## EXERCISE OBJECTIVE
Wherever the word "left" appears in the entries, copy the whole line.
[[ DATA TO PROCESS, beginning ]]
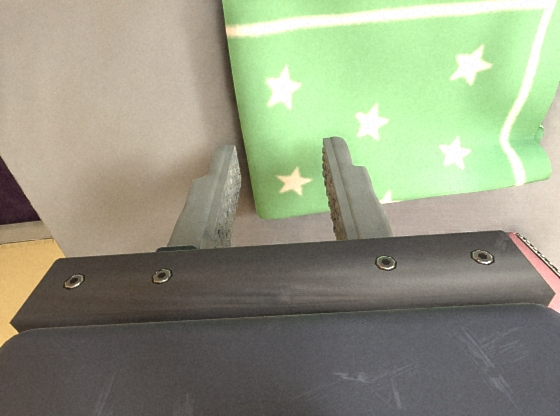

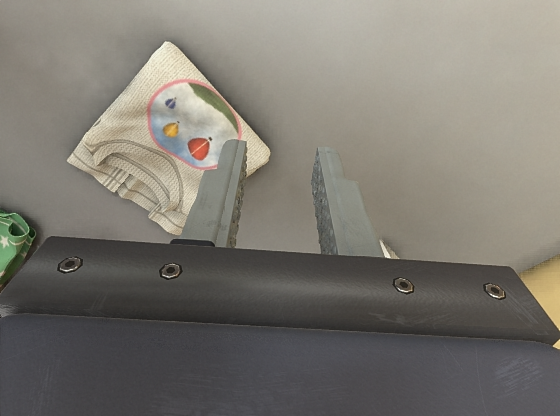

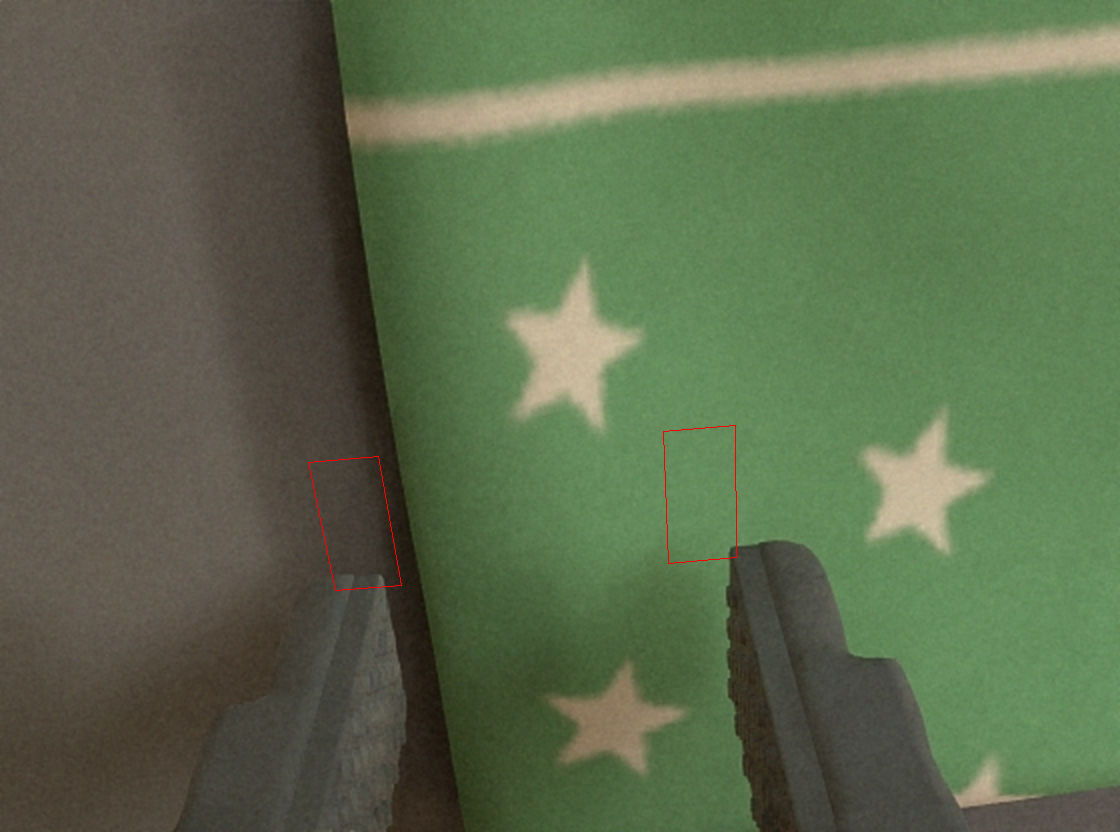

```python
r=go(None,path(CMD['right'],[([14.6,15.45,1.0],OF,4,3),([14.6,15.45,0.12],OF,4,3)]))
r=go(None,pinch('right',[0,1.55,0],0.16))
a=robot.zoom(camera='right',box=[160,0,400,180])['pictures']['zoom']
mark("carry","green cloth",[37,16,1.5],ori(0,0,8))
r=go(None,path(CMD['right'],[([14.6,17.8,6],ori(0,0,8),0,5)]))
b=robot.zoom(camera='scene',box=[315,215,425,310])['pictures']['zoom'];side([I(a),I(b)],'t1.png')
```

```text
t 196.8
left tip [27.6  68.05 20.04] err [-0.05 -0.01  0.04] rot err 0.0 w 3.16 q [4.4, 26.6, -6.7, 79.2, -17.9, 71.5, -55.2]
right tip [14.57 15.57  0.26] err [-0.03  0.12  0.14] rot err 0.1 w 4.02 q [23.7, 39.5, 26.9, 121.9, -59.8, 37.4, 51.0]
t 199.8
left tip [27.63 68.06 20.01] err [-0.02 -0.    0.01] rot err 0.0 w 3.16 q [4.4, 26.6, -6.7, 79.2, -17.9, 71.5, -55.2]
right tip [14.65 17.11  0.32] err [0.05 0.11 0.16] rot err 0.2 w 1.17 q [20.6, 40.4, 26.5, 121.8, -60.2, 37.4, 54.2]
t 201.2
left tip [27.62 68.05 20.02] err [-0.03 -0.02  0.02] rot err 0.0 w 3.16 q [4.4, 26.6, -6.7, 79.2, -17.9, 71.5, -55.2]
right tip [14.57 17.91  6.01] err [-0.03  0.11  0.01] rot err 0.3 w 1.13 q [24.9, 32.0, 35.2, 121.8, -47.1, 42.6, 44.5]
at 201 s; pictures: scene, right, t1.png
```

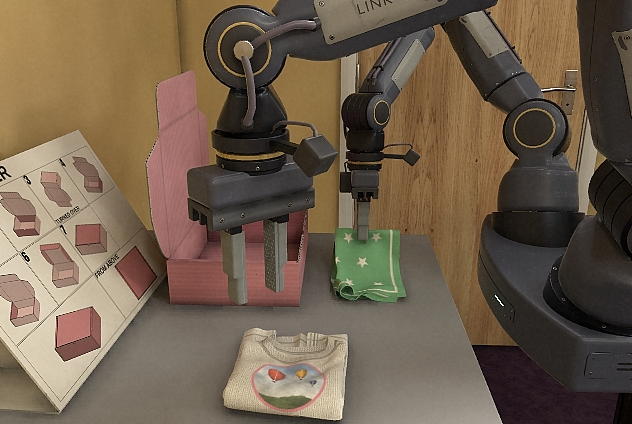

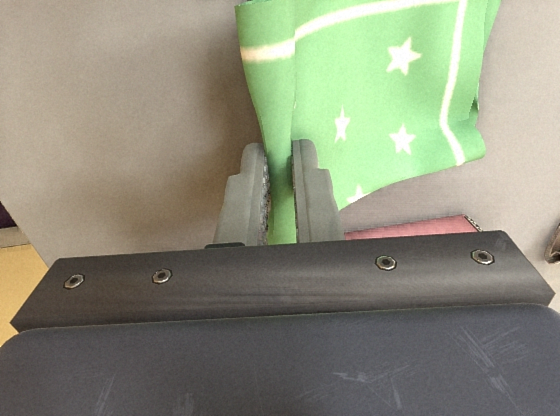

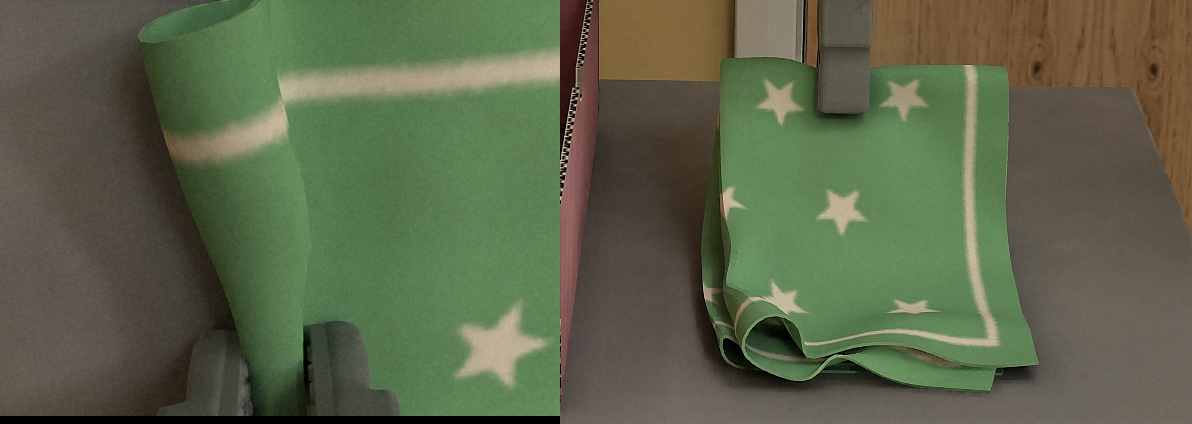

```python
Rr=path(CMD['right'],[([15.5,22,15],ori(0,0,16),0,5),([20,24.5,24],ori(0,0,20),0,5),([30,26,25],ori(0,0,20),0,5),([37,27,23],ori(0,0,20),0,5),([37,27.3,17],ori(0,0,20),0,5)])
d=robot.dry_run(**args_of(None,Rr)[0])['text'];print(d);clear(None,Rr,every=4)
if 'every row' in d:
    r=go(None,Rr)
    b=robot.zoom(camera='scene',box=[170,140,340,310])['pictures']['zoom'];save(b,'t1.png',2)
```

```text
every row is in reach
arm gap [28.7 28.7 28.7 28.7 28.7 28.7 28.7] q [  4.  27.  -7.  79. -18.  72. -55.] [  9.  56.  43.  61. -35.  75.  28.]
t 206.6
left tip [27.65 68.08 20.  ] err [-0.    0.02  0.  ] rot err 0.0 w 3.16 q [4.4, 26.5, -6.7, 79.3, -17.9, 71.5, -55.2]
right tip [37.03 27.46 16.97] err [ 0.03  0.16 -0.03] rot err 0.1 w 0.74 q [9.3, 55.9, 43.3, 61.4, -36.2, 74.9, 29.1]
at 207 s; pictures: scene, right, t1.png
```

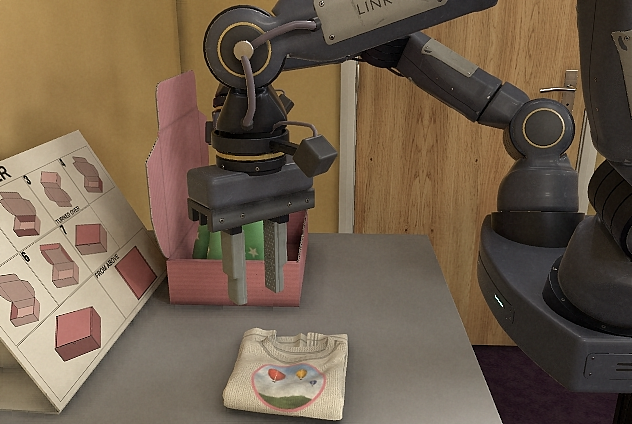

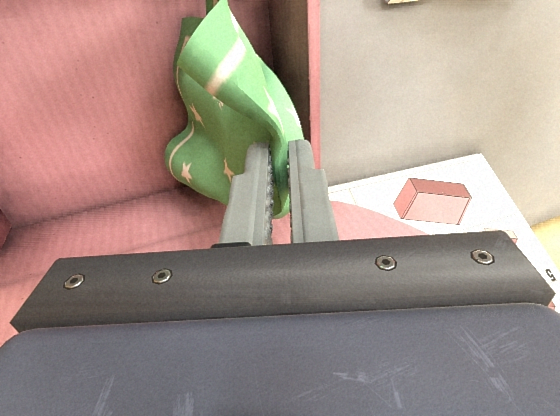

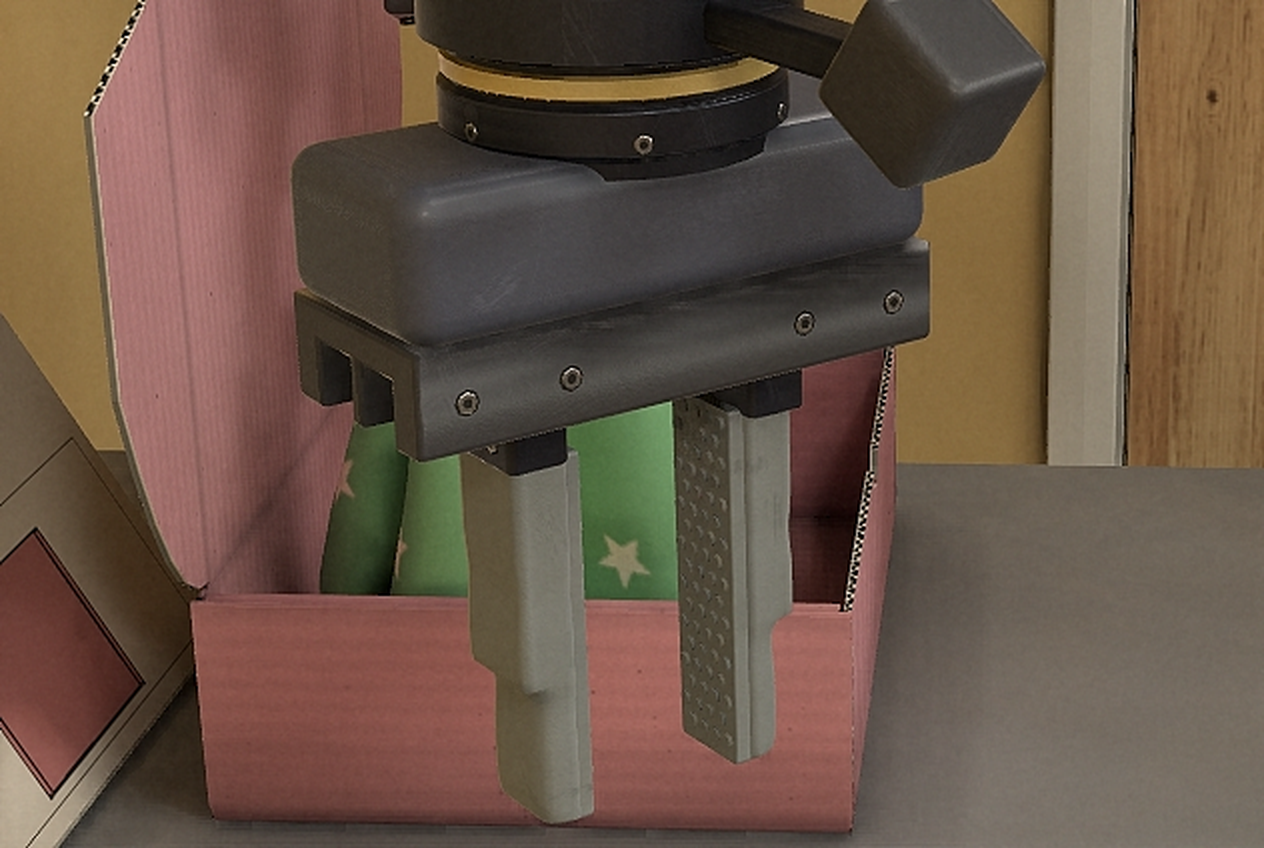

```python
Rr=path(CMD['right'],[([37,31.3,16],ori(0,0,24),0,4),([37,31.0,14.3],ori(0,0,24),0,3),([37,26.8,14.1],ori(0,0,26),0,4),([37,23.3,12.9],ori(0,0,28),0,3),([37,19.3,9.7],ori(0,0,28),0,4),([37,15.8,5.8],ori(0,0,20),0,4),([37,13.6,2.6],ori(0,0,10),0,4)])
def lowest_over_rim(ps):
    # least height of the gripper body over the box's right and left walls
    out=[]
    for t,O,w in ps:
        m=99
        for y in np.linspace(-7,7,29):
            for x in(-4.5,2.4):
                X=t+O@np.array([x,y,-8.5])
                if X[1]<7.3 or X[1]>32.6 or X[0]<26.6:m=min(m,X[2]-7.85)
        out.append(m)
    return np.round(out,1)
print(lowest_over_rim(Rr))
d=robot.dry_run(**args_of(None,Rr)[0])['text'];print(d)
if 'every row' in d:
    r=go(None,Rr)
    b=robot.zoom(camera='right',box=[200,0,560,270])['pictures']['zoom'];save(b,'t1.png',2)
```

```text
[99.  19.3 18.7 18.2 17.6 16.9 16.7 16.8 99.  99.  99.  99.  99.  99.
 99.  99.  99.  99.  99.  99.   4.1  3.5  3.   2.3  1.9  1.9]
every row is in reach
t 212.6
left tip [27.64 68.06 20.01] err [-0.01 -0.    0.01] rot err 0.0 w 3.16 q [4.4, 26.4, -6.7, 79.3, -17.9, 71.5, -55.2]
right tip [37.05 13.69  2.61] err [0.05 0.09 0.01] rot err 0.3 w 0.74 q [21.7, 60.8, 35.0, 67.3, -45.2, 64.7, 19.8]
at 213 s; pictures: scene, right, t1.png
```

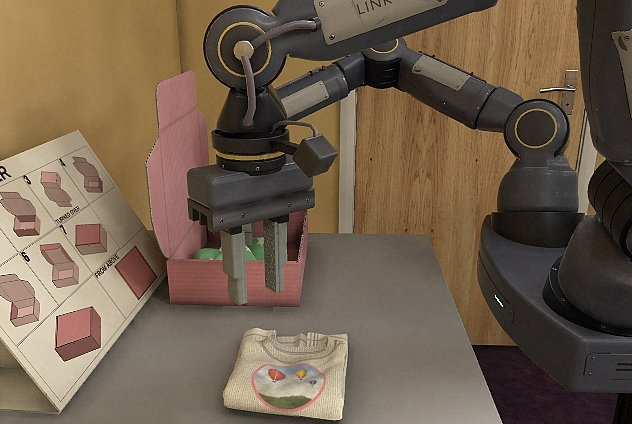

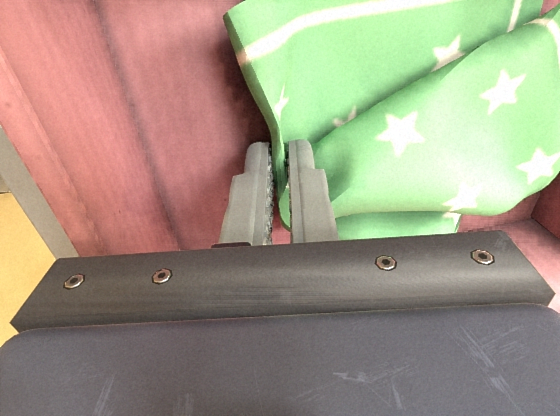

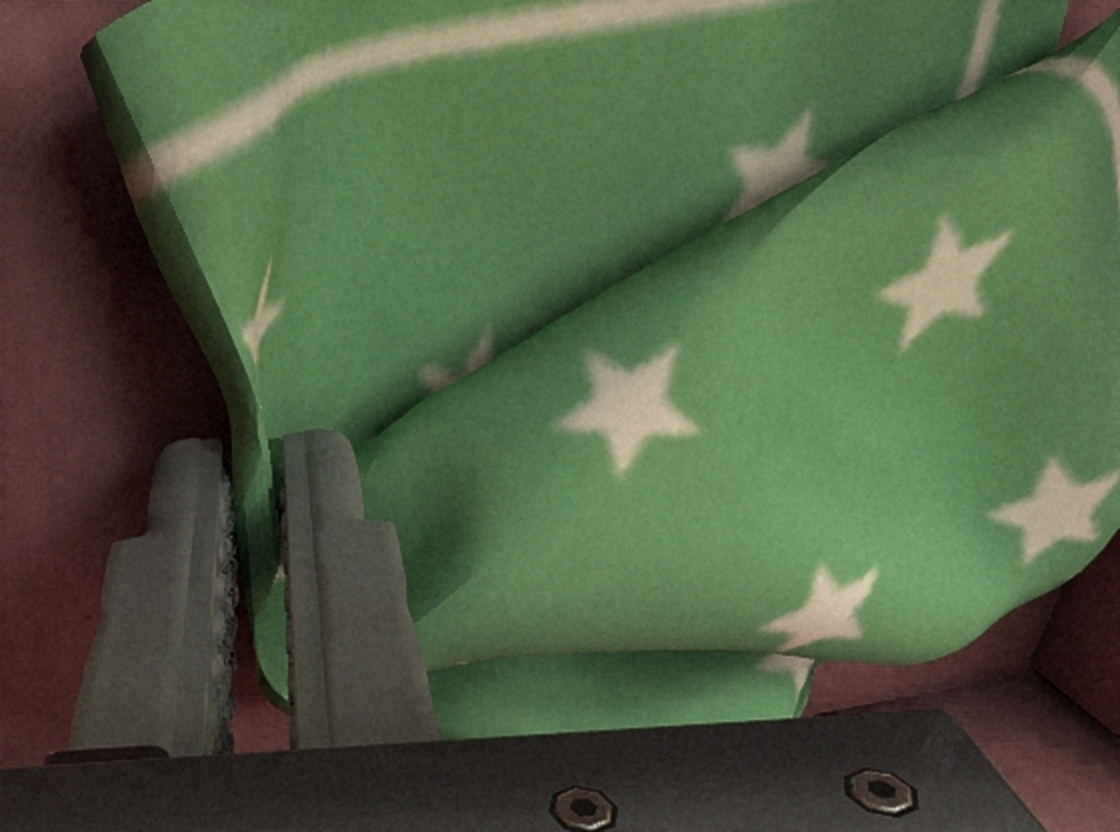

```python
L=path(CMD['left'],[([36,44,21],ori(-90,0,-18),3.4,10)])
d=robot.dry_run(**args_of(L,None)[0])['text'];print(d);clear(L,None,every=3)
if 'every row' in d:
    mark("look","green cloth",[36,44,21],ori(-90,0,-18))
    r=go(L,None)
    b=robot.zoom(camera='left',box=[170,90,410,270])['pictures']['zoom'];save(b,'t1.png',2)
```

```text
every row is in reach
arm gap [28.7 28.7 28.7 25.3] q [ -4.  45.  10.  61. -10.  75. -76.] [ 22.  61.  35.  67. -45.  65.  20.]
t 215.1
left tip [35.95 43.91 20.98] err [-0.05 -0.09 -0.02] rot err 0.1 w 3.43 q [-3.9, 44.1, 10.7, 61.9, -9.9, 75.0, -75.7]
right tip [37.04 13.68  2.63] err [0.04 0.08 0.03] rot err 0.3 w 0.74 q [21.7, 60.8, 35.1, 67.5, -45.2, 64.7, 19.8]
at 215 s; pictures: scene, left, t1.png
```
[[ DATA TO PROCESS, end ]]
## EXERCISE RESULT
left tip [27.6  68.05 20.04] err [-0.05 -0.01  0.04] rot err 0.0 w 3.16 q [4.4, 26.6, -6.7, 79.2, -17.9, 71.5, -55.2]
left tip [27.63 68.06 20.01] err [-0.02 -0.    0.01] rot err 0.0 w 3.16 q [4.4, 26.6, -6.7, 79.2, -17.9, 71.5, -55.2]
left tip [27.62 68.05 20.02] err [-0.03 -0.02  0.02] rot err 0.0 w 3.16 q [4.4, 26.6, -6.7, 79.2, -17.9, 71.5, -55.2]
left tip [27.65 68.08 20.  ] err [-0.    0.02  0.  ] rot err 0.0 w 3.16 q [4.4, 26.5, -6.7, 79.3, -17.9, 71.5, -55.2]
    # least height of the gripper body over the box's right and left walls
left tip [27.64 68.06 20.01] err [-0.01 -0.    0.01] rot err 0.0 w 3.16 q [4.4, 26.4, -6.7, 79.3, -17.9, 71.5, -55.2]
L=path(CMD['left'],[([36,44,21],ori(-90,0,-18),3.4,10)])
    b=robot.zoom(camera='left',box=[170,90,410,270])['pictures']['zoom'];save(b,'t1.png',2)
left tip [35.95 43.91 20.98] err [-0.05 -0.09 -0.02] rot err 0.1 w 3.43 q [-3.9, 44.1, 10.7, 61.9, -9.9, 75.0, -75.7]
at 215 s; pictures: scene, left, t1.png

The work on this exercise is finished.